Petya – Awesome contributor day with loads being done for the core project. Led the Polyglots team, always amazing to meet the team in person and there were a lot of us there. The non-profit track at WordCamp London was great. It shed a light on a different aspect of how WordPress and Open Source Software help people. Lots of amazing stories shared in this track. Was a bit nervous, but loved having the chance to give my talk (The Fight for Independent Media) about the work we do at the Openmedia Foundation to fight back the tough media situation in Bulgaria. It was an important story for me to tell and a message to get out there, this has been a huge part of my life for the last several years. Adrian’s talk on Sunday was brilliant… as usual. I have to mention Scott’s amazing work on branding – I have never seen a better idea/design/execution at a WordCamp before. Kudos to the whole organising team for the games at the after party; everyone loved it My absolute highlight of WCLondon was getting to hang out with all the Humans. It was so much fun getting to know everyone. Already miss it.

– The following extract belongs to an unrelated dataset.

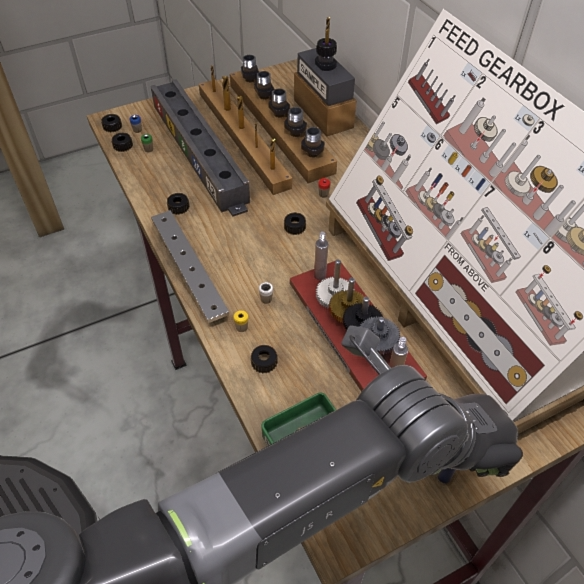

Rob – I helped out getting people set up on contributor and saw some genuine delight on people’s faces when VVV actually finished installing! Adrian Zumbrunnen’s talk on useful animations was really well put together and thoughtful – he is also far too good at Street Fighter! I still remembered how to kick some ass on Mario Kart after not playing for 9 years. Jack Lenox’s talk (Building Themes with the REST API) was completely packed so I couldn’t actually get in! Watching Joe’s magical self writing code was amusing (Inside the WP API – Internals and Customisation). The talk from the folks at News Corp (Building a Scaleable WordPress at News Corp UK) was interesting – it’s impressive what they’ve done with such a small team. All in all a great weekend, mostly because I got to actually to see everyone for a while.
Jane – Just being able to get out to a WordCamp and see everyone is a real highlight for me as I’m not able to make many. My favourite talks were more on the business side including How to Value Price Websites by Ben Furfie, Going Freelance by Jo Waltham and it seems like everyone else I was a big fan of Adrian Zumbrunnen’s talk on animations. I also have to mention speaking at a WordCamp for the first time. I wasn’t sure how my talk What Story is your Portfolio Telling would go down, but people were really positive and it was a great experience. Maybe I’ll have another go! Also the punk Wapuu (or the Wapuunk) – so cute.
So in summary – we loved getting together, video games and Adrian Zumbrunnen! Roll on WordCamp Europe.